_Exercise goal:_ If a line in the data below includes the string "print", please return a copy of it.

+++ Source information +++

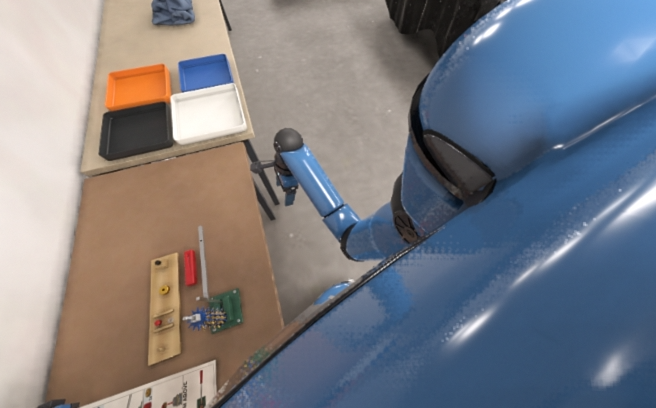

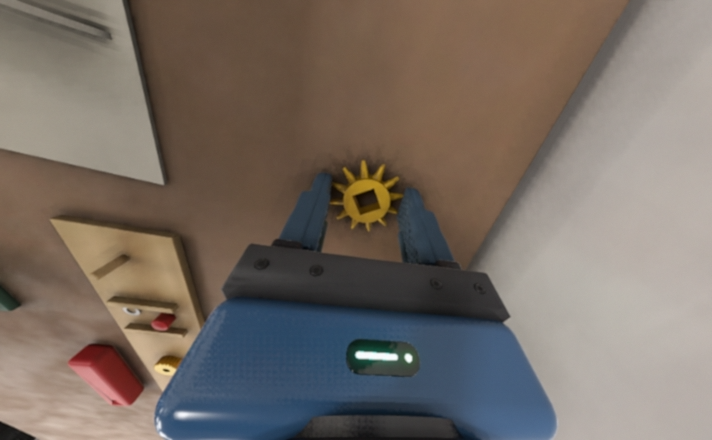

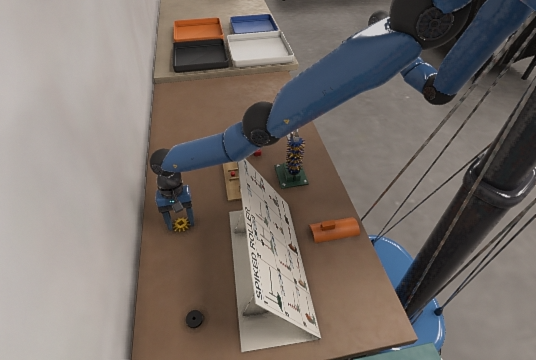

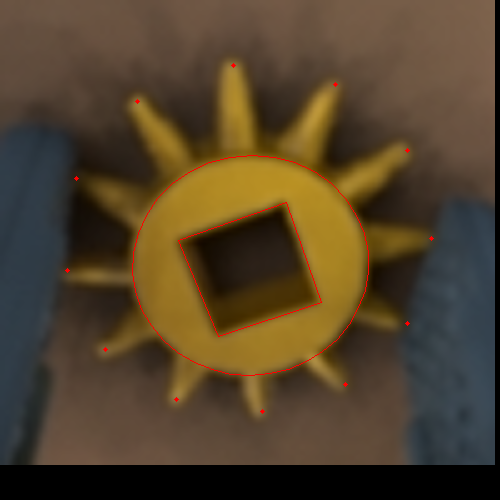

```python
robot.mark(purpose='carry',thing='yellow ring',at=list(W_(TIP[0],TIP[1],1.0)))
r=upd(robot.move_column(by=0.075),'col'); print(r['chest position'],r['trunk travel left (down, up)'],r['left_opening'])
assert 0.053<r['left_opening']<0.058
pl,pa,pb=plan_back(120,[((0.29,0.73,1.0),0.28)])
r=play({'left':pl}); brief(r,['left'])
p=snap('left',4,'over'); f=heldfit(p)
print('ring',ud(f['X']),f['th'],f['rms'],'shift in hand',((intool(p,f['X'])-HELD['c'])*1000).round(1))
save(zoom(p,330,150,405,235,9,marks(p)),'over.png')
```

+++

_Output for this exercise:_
r=upd(robot.move_column(by=0.075),'col'); print(r['chest position'],r['trunk travel left (down, up)'],r['left_opening'])
print('ring',ud(f['X']),f['th'],f['rms'],'shift in hand',((intool(p,f['X'])-HELD['c'])*1000).round(1))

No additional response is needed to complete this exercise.